REPUBLIKA.CO.ID, JAKARTA -- Pembakaran gereja di Aceh Singkil karena masalah izin pendirian rumah ibadah, dinilai sebagian kalangan telah menjadi sumber konflik di wilayah tersebut. Forum Masyarakat Sipil untuk Perdamaian Aceh atau Aceh Peace Forum mengungkapkan Aceh Singkil memang mebutuhkan konsesus baru dalam perizinan rumah Ibadah.
Kordinator Aceh Peace Forum, Juanda Djamal mengatakan konsesus baru pendirian rumah ibadah di Aceh Singkil tersebut, sebagai solusi agar ada kepastian dalam pendirian rumah ibadah. "Selama ini aturan yang ada dinilai belum menjawab perubahan struktur sosial yang ada di Aceh Singkil, sehingga butuh konsensus baru," ujarnya kepada wartawan, Kamis (15/10).
Ia mengungkapkan, di Aceh Singkil memang tingkat perpindahan penduduk dari provinsi Sumatera Utara cukup tinggi. Itu dikarenakan wilayah ini memang perbatasan dengan Sumatera Utara.
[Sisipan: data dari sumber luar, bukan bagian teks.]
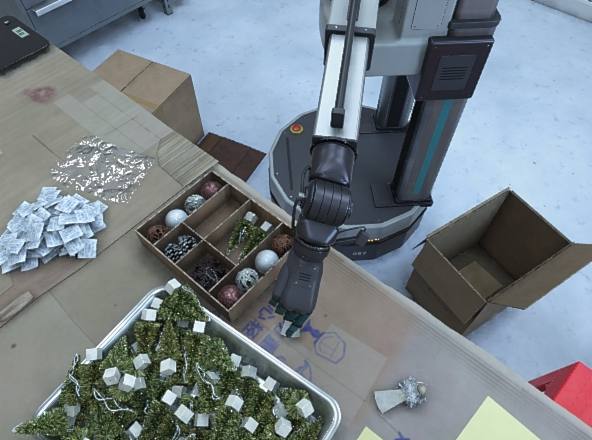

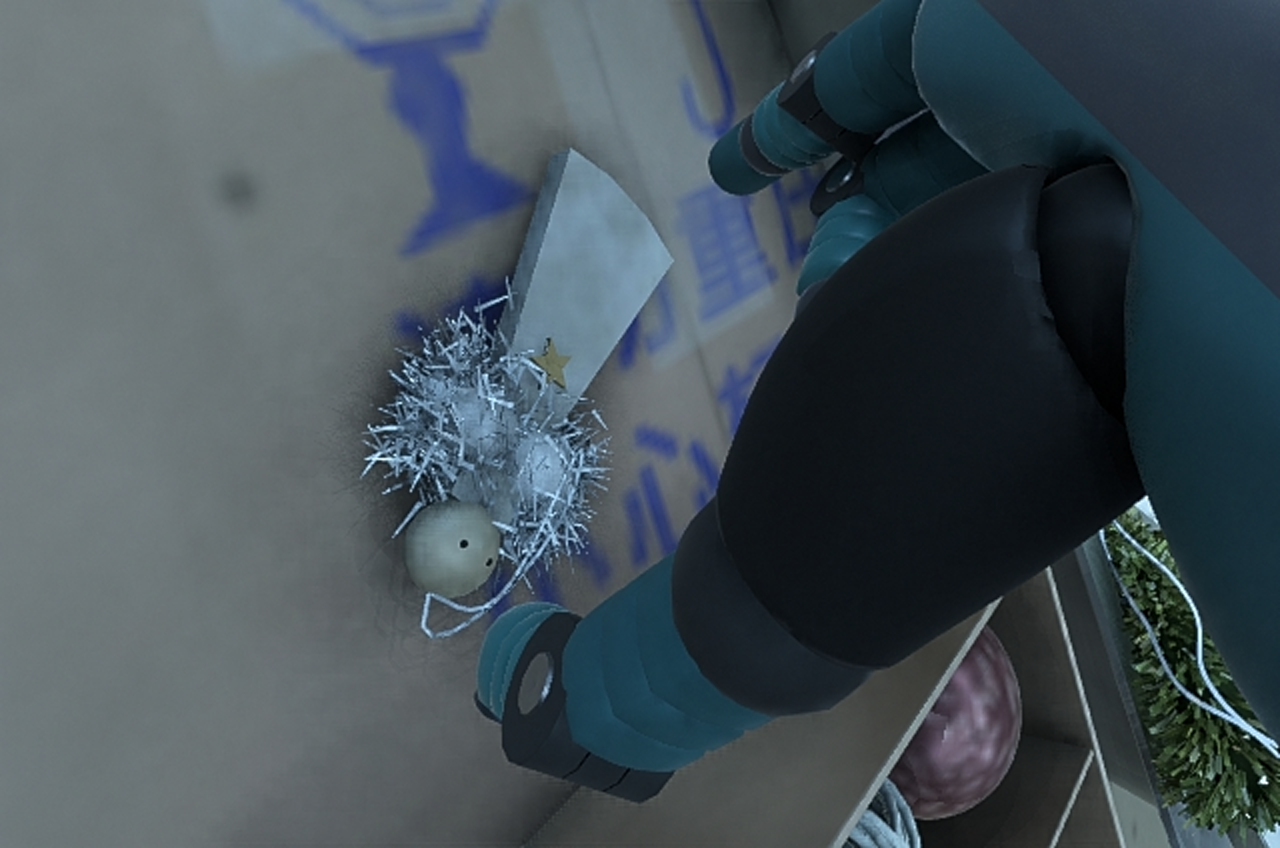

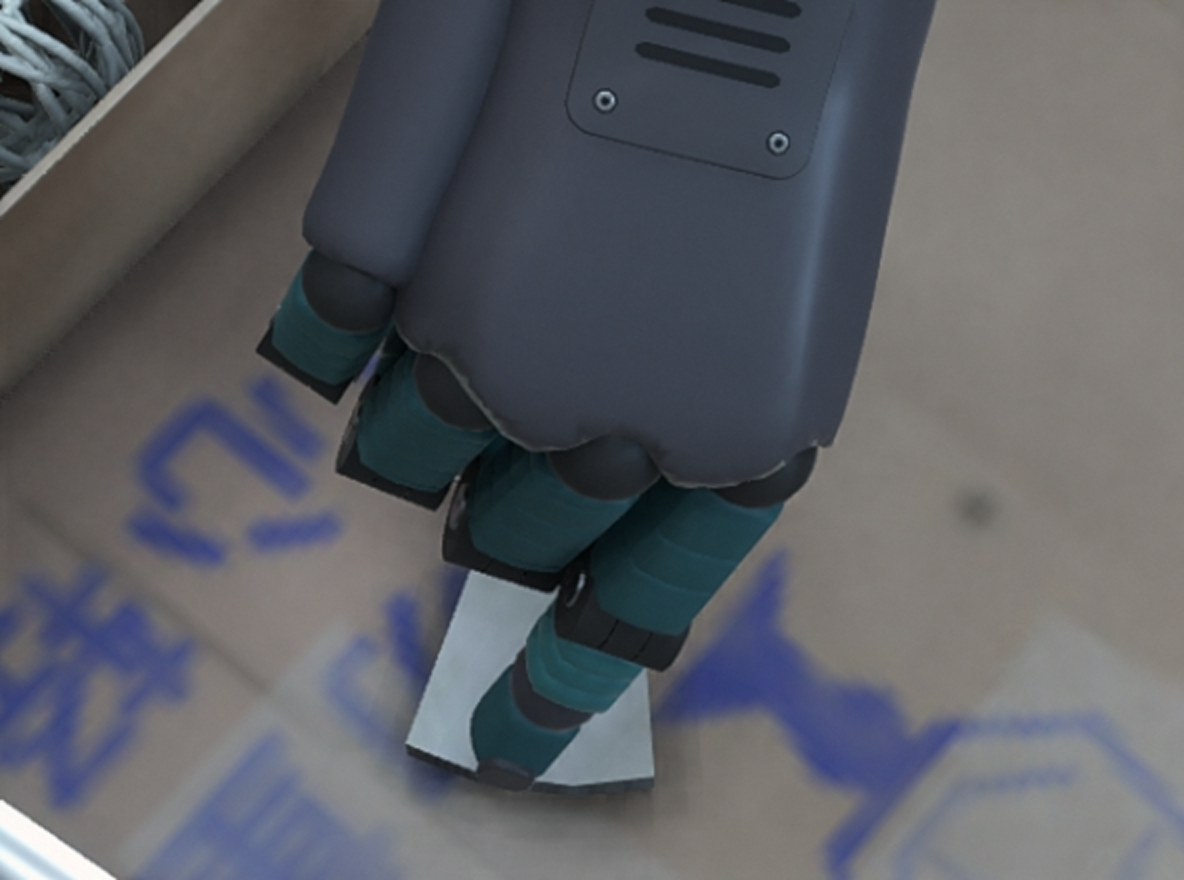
Dan diketahui memang sebagian penduduk dari Sumatera Utara menganut Kristen. Jadi kebutuhan untuk rumah ibadah gereja juga meningkat jadi perlu aturan baru.
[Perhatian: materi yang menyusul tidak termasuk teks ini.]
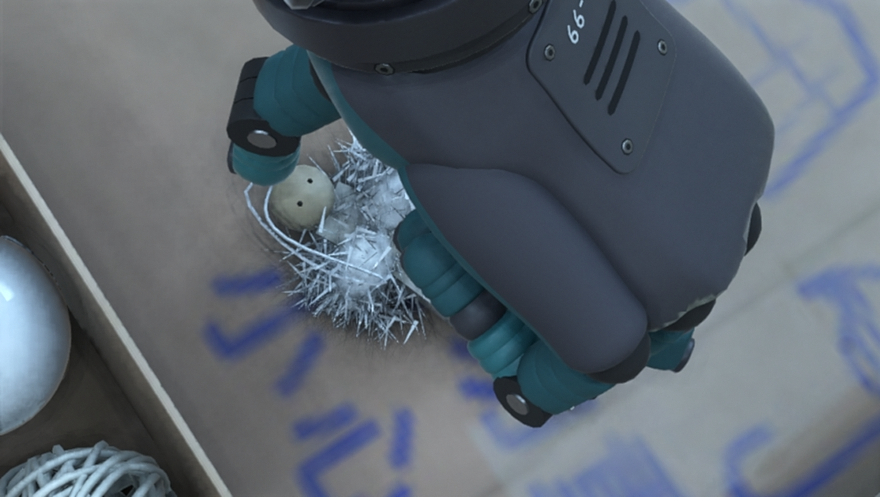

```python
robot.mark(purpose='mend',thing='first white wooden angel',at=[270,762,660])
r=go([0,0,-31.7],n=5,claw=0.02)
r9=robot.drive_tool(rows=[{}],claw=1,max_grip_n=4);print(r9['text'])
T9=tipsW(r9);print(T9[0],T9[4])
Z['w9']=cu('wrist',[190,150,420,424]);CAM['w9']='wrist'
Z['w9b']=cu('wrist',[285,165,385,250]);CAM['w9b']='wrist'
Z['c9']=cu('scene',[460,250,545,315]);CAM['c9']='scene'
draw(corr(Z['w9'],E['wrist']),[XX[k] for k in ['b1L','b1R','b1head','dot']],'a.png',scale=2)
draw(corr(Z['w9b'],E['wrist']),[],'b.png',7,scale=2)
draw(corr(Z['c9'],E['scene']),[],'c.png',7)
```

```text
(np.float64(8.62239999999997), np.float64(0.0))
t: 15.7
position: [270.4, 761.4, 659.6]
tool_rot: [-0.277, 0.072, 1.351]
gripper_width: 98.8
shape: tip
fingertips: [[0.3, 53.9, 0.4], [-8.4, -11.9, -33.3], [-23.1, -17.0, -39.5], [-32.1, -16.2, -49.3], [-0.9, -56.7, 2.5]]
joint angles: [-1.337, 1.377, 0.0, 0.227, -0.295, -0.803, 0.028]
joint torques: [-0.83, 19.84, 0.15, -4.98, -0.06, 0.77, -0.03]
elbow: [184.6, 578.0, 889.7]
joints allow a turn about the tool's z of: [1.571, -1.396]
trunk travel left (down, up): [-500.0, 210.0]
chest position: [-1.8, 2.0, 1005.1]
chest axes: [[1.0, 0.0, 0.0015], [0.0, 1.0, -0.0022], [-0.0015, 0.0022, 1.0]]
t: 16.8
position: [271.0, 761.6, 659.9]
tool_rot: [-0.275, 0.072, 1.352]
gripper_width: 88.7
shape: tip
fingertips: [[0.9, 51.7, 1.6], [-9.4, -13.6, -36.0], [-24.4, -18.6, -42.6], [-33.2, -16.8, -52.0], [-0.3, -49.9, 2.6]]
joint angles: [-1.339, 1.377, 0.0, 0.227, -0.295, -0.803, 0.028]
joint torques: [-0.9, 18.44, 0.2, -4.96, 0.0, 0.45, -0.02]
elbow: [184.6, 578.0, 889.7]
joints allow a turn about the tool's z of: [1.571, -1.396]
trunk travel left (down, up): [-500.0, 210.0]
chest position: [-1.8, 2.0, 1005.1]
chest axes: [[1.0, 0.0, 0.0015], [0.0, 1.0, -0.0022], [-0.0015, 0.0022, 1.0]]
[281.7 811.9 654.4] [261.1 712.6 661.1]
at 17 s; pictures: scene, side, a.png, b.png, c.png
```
Menurut dia, sebenarnya tugas pemerintah lokal dan provinsi agar mengatur lebih bijak agar gereja tetap berdiri menjamin fasilitas ibadah, namun tetap tertib tanpa harus muncul gereja-gereja kecil ilegal yang kemudian memunculkan permasalahan di tengah masyarakat. "Ini yang masih lemah di pemerintah daerah mengatur ini, sehingga tumbuhlah gereja-gereja yang tanpa legalitas seperti di Desa Suka Makmur, Gunung Meriah kemarin," tambanya.
Ia juga berharap pemerintah tidak menjadikan kasus di Aceh Singkil ini komoditas politik yang justru akan memperpanjang benih-benih konflik. Biarlah bentrokan di Aceh Singkil ini diselesaikan secara bijak dari Forum Kerukunan Umat Beragama di Aceh Singkul, dan tentunya pihak-pihak yang terbukti bersalah harus dihukum agar tidak terulang kembali.